After a long and wide-ranging career Lee announced his retirement from football in November 2010 following the death of his mother.

Lee came out of retirement in March 2011 when he joined Arnold Town, debuting in the club's Northern Counties East League 1–0 defeat at Hallam on 8 March 2011. The same week he was announced as the Matchday VIP Host for former club Lincoln City, a role which would limit his availability for Arnold. His second, and final, league appearance for the club saw him sent-off for two yellow cards, the second for the use of the elbow, in the 4–2 defeat to Pickering Town on 19 March 2011.

==Managerial career==
On 22 March 2011, Lee, along with Lee Canoville was confirmed as caretaker coach of Boston United following the resignation of joint first team managers Rob Scott and Paul Hurst. Lee re-registered himself as a player towards the end of the 2010–11 season. He made three appearances, including the final of the Lincolnshire Senior Shield and one Conference North playoff-game. Jason Lee was sacked as manager in December 2012 after a run of poor results in the 2012/13 season leaving the Pilgrims in 10th place.

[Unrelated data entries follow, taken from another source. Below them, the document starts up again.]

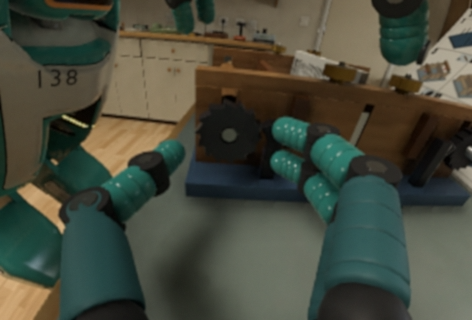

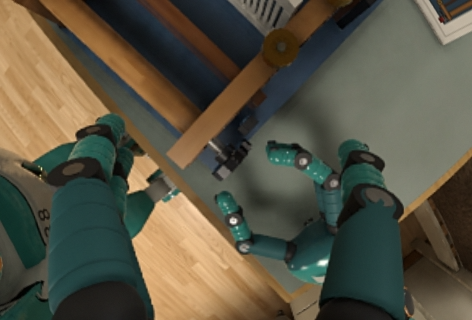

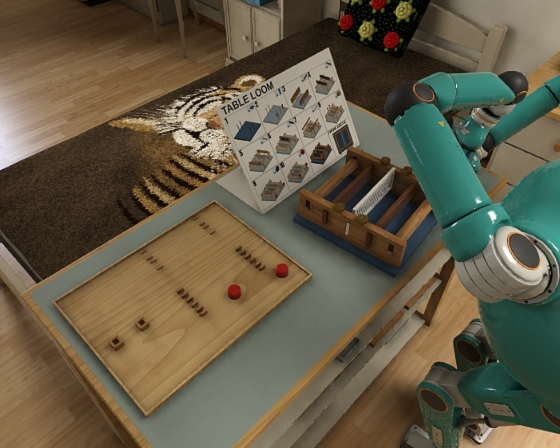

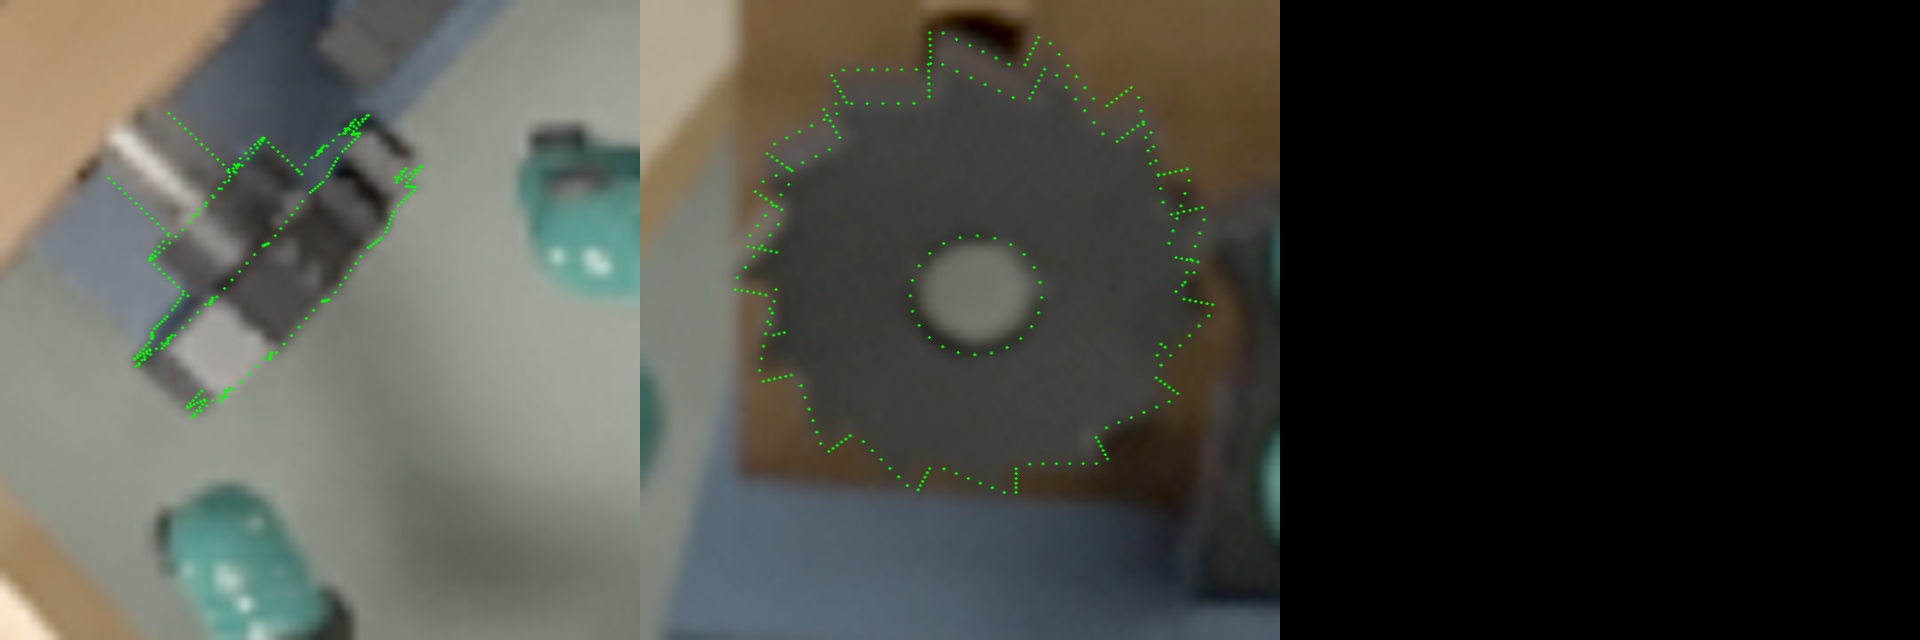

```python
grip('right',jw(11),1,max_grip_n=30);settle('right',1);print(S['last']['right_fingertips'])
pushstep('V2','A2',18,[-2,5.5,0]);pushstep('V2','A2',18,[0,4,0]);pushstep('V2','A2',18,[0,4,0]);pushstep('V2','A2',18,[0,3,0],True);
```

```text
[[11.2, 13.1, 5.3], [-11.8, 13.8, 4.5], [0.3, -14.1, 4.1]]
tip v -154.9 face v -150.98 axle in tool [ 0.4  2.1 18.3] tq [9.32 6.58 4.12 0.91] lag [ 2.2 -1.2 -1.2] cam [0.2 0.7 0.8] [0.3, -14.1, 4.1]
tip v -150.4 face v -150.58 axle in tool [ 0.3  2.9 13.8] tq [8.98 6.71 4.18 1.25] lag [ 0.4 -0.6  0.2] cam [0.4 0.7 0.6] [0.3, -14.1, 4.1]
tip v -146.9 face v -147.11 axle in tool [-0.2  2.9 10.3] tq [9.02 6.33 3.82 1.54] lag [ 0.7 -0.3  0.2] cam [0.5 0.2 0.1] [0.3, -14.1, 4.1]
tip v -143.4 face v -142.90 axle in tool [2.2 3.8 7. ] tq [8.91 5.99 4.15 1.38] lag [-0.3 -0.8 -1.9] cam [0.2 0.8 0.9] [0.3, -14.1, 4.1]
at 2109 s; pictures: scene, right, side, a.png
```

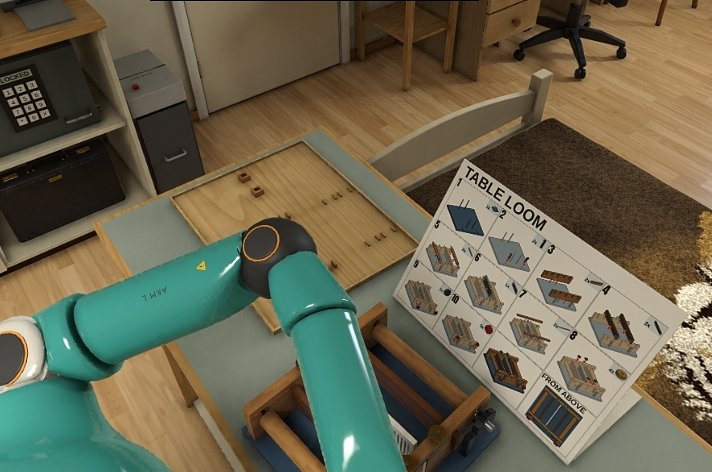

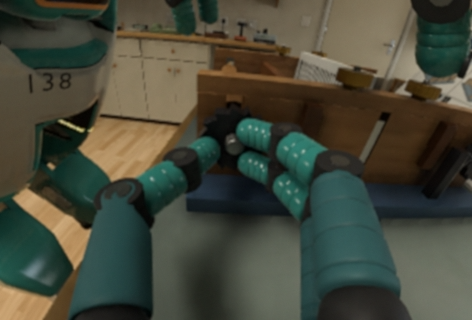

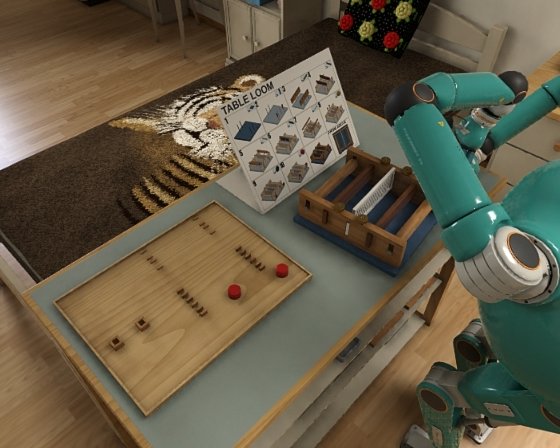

== Football administration ==
In 2013 Lee became the Equality Education Executive for the Professional Footballers Association (PFA). He is a graduate of Staffordshire University having studied for his degree through a partnership between the University and the PFA.

==In popular culture==
Lee was frequently mocked by comedians Frank Skinner and David Baddiel in the 1990s football comedy TV show Fantasy Football League. In a series of sketches, Lee was lampooned for his perceived poor footballing ability and his distinctive hairstyle, described as resembling a "pineapple". When asked what he made of Baddiel performing in blackface, Lee said: "I'd ask them if they realised the significance of what they were doing. It was, looking back, a form of bullying. I work in equalities now, and it can affect different people in different ways. I don't think people appreciate the possible harm it can cause. Not everyone has the make-up to deal with that, and they shouldn't have to." In a 2022 interview, Skinner said their behaviour had been unacceptable: "Looking back, it was a bullying campaign. And it's awful. And yeah, I'm ashamed of it ... It wouldn't be too much to say we're both deeply ashamed." Baddiel featured on Lee's podcast, during which he apologised unreservedly for what Baddiel termed racist behaviour.